Proteinwende: Eine Schule für den Wandel
Im Jahr 2022 engagierte sich die Fondation Franz Weber (FFW) dezidiert in der Abstimmungskampagne für die Initiative gegen Massentierhaltung in der Schweiz. Die Initiative passt sich in die FFW-Kampagne mit dem Titel «Proteinwende» ein und zielt darauf ab, den Konsum von tierischen Produkten zu reduzieren – zum Wohle der Tiere, der Natur, der Menschen und unseres Planeten.

Die FFW hat die Kampagne zur Proteinwende in Lateinamerika lanciert. Dort werden ganze Ökosysteme durch übermässige Massentierhaltung oder intensiven Sojaanbau für Futtermittel zerstört. Um den Folgen der extensiven Fleischwirtschaft entgegenzutreten, hat die FFW eine «Protein Transition School» ins Leben gerufen. In mehreren Schritten unterstützt die Schule für die Proteinwende lokale Gemeinschaften dabei, ihre Ernährungsunabhängigkeit zu sichern und ihre traditionellen Lebensweisen zu bewahren. Die Schule richtet sich auch an Behörden.
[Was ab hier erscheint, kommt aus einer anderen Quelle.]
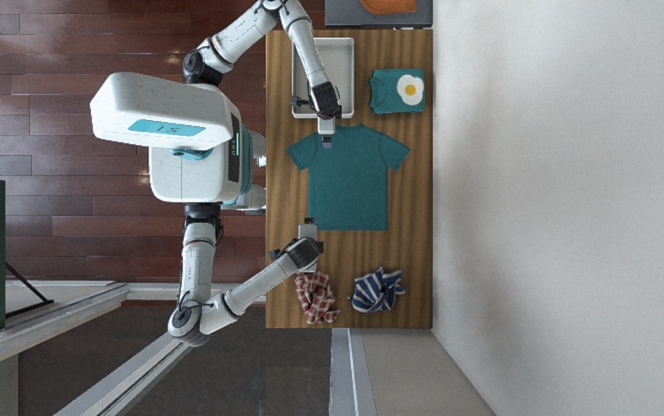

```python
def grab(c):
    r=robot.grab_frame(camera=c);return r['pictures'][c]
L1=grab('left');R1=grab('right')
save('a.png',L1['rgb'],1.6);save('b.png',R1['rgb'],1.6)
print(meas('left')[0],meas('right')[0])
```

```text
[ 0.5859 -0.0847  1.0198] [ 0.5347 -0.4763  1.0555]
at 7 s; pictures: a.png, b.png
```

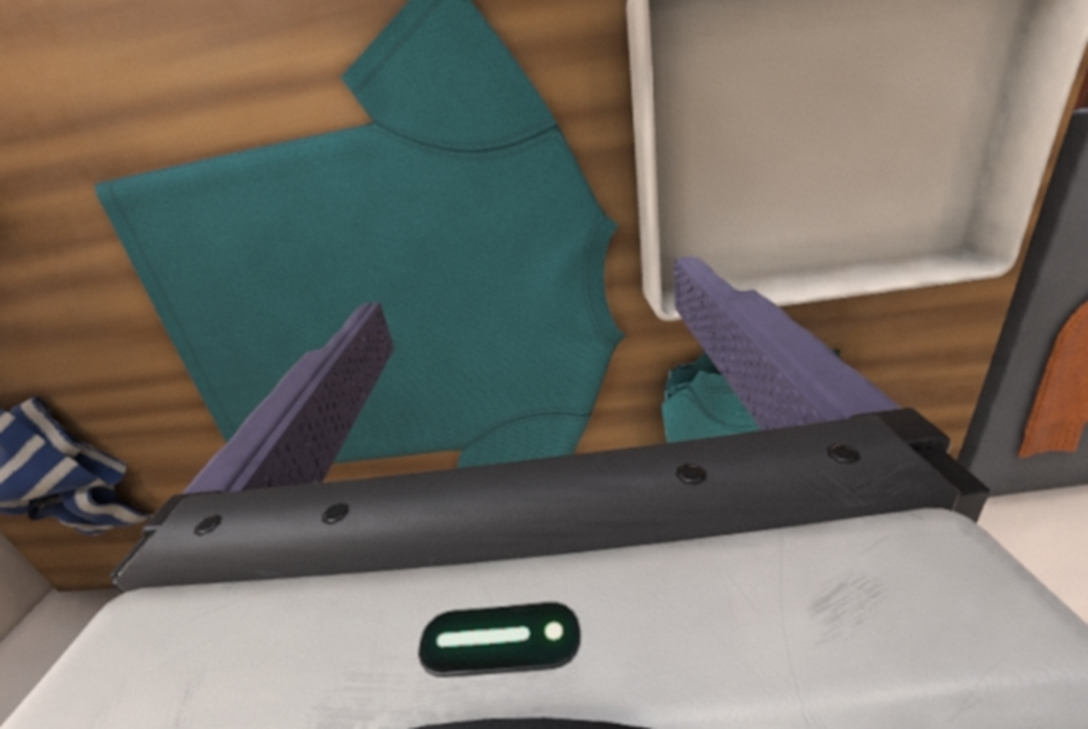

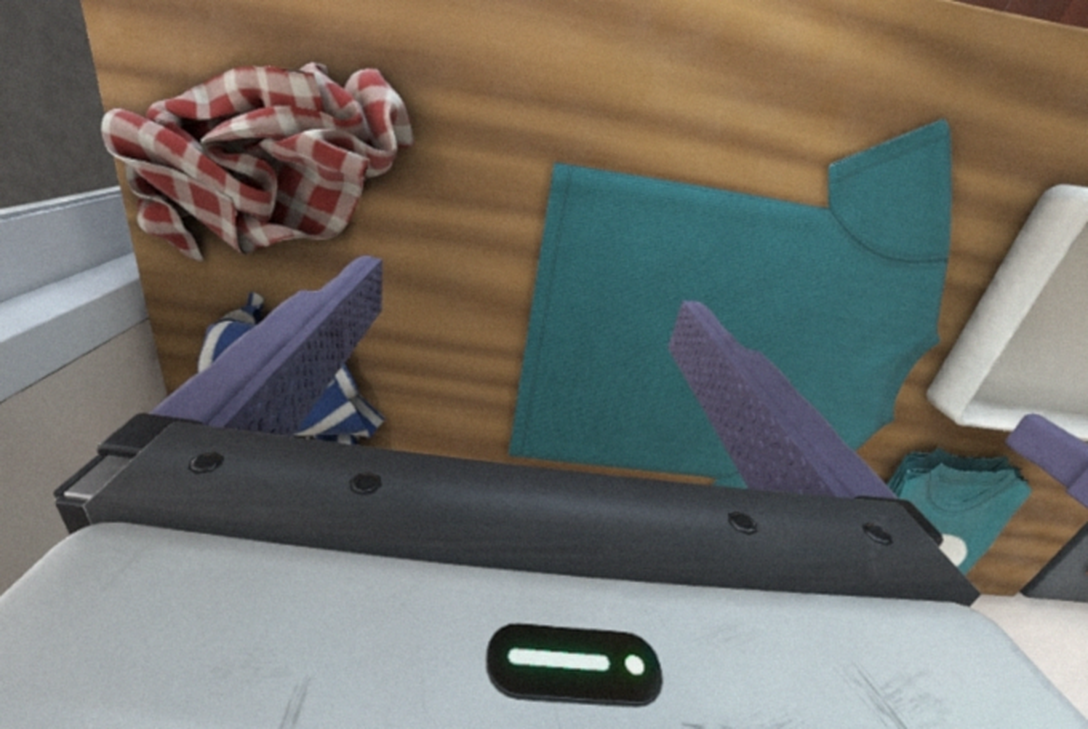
Sie sollen für die Problematik der Ernährungsautonomie und den Schutz der Umwelt vor Übernutzung sensibilisiert werden.

Die FFW arbeitet in erster Linie mit der Gemeinschaft El Algarrobal des Qom-Volkes im Norden Argentiniens zusammen. Mit Hilfe unseres Anwalts in Argentinien, Leonardo Barnabá, ist es den Qom gelungen, ein Mega-Projekt zur Intensivtierhaltung zu bremsen, das von einem chinesischen Unternehmen finanziert werden sollte. Wir unterstützen die Gemeinschaft in Argentinien unter anderem durch die Einrichtung einer Bibliothek. Darin wird das uralte Wissen über Waldpflanzen erfasst und weitergegeben. So kann verhindert werden, dass mündlich überlieferte Erfahrungsschätze verloren gehen. Um den Zugang zu sauberem Trinkwasser zu gewährleisten, wird die FFW das Qom-Volk beim Bau von insgesamt 36 Brunnen unterstützen. Massentierhaltung hat erwiesenermassen verheerende Auswirkungen auf die Wasserqualität. In einem nächsten Schritt werden gemeinschaftliche Gemüsegärten angelegt, dank denen sich das indigene Volk selbst ernähren kann.

Ähnliche Initiativen werden derzeit auch in weiteren Gemeinden lanciert, unter anderem in der Karibik und auf der Halbinsel Yucatán in Mexiko.